Da qui in poi il florilegio di idee, di visioni, di emozioni:

“… Se ben si osservi l’espressione «educazione civica» con il primo termine «educazione» si immedesima con il fine della scuola e col secondo «civica» si proietta verso la vita sociale, giuridica, politica, verso cioè i principi che reggono la collettività e le forme nelle quali essa si concreta….”

La cittadinanza, sembra ammonirci Moro, è effetto primario di apprendimento.

Il passo successivo rasenta la perfezione ed è una investitura:

“ …. Se pure è vero che ogni insegnante prima di essere docente della sua materia ha da essere eccitatore di moti di coscienza morale e sociale; se pure é vero, quindi, che l’educazione civica ha da essere presente in ogni insegnamento, l’opportunità evidente di una sintesi organica consiglia di dare ad essa quadro didattico, e perciò di indicare orario e programmi, e induce a designare per questo specifico compito il docente di storia. È la storia infatti che ha dialogo più naturale, e perciò più diretto, con l’educazione civica, essendo a questa concentrica. Oggi i problemi economici, sociali, giuridici non sono più considerati materie di specialisti, in margine quindi a quella finora ritenuta la grande storia. L’aspetto più umano della storia, quello del travaglio di tante genti per conquistare condizioni di vita e statuti degni della persona umana, offre, quindi, lo spunto più diretto ed efficace per la trattazione dei temi di educazione civica …”.

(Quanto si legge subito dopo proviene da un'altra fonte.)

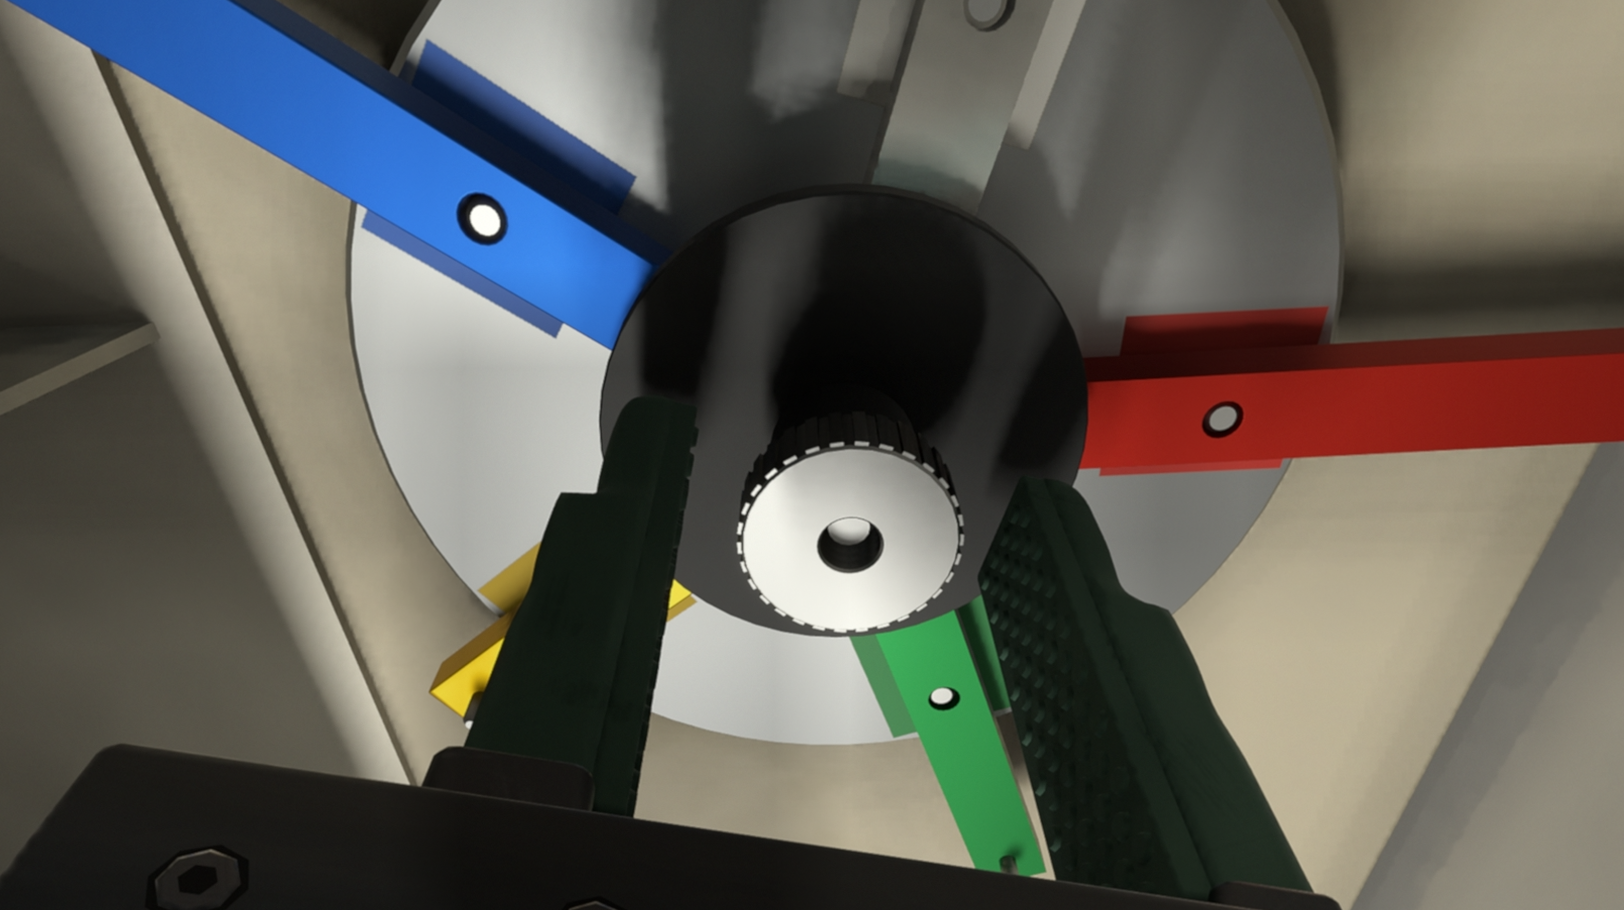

In queste righe registro la profondità di un uomo che pur tecnico, fugge il tecnicismo di una materia e la consegna ad un divulgatore, ad un professionista che sincronicamente e diacronicamente stabilisce parallelismi e divergenze con la realtà.

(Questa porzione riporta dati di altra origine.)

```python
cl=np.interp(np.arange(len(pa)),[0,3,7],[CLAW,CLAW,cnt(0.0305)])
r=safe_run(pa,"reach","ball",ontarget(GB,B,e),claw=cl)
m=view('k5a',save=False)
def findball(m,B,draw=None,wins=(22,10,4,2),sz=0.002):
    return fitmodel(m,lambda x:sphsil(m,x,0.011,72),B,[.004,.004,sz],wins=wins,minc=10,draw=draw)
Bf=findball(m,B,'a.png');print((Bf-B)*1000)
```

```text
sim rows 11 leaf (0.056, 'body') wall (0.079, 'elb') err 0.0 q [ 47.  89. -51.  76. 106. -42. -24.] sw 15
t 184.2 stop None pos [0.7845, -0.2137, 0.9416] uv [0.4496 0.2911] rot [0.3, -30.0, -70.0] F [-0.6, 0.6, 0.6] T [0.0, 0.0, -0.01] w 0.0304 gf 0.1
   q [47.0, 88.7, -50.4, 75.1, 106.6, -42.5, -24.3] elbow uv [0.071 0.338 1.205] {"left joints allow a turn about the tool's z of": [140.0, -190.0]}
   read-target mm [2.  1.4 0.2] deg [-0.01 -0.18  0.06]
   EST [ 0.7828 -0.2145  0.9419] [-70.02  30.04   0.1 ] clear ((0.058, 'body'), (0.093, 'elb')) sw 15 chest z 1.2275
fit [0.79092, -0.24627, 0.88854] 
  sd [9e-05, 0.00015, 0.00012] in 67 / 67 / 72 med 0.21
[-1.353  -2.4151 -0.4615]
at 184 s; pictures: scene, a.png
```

E’ stato disatteso questo principio nella nuova norma o non è stata colta la necessità di sussumere su un piano più alto tutti i contenuti tecnologici e normativi. Ad esempio credo che il tema della cittadinanza digitale debba uscire dal pregiudizio e dal ghetto tecnologico e debba assumere una valenza antropologico-culturale, intesa come dotazione umana facilitante la trasformazione consapevole della realtà. Lasciare che la cittadinanza digitale rimanga materia di soli tecnici, rischia di svilire il senso e la portata della nuova rivoluzione culturale.

Precisa Moro:

“… l’impegno educativo non può essere assolto con retorica moralistica, che si diffonda in ammonizione, divieti, censure; la lucidità dell’educatore rischiari le eclissi del giudizio morale dell’alunno, e si adoperi a mutare segno a impulsi asociali, nei quali è pur sempre un potenziale di energia. Conviene al fine dell’educazione civica mostrare all’allievo il libero confluire di volontà individuali nell’operare collettivo. Se non tutte le manifestazioni della vita sociale hanno presa su di lui, ce n’è di quelle che però ne stimolano vivamente l’interesse. Il lavoro di squadra, per esempio, ha forte attrattiva in questa età, onde l’organizzazione di «gruppi di lavoro» per inchieste e ricerche d’ambiente soddisfa il desiderio di vedere in atto il moltiplicarsi della propria azione nel convergere di intenzioni e di sforzi comuni, e svela aspetti reali della vita umana”.

Come non rimanere basiti dalla potenza ipnotica di queste parole?

Chiamata a ricostruire l’iter normativo dell’educazione civica mi sono abbandonata ad una lettura suggestiva ed ho voluto riproporla a modo mio. Due giganti del passato mi hanno accompagnato ad attraversare l’evoluzione normativa che, pur tra mille distinguo, rimanda ai principi fondativi della comunità italica che non possono essere musealmente esposti ma devono tornare a vivere nell’agito quotidiano.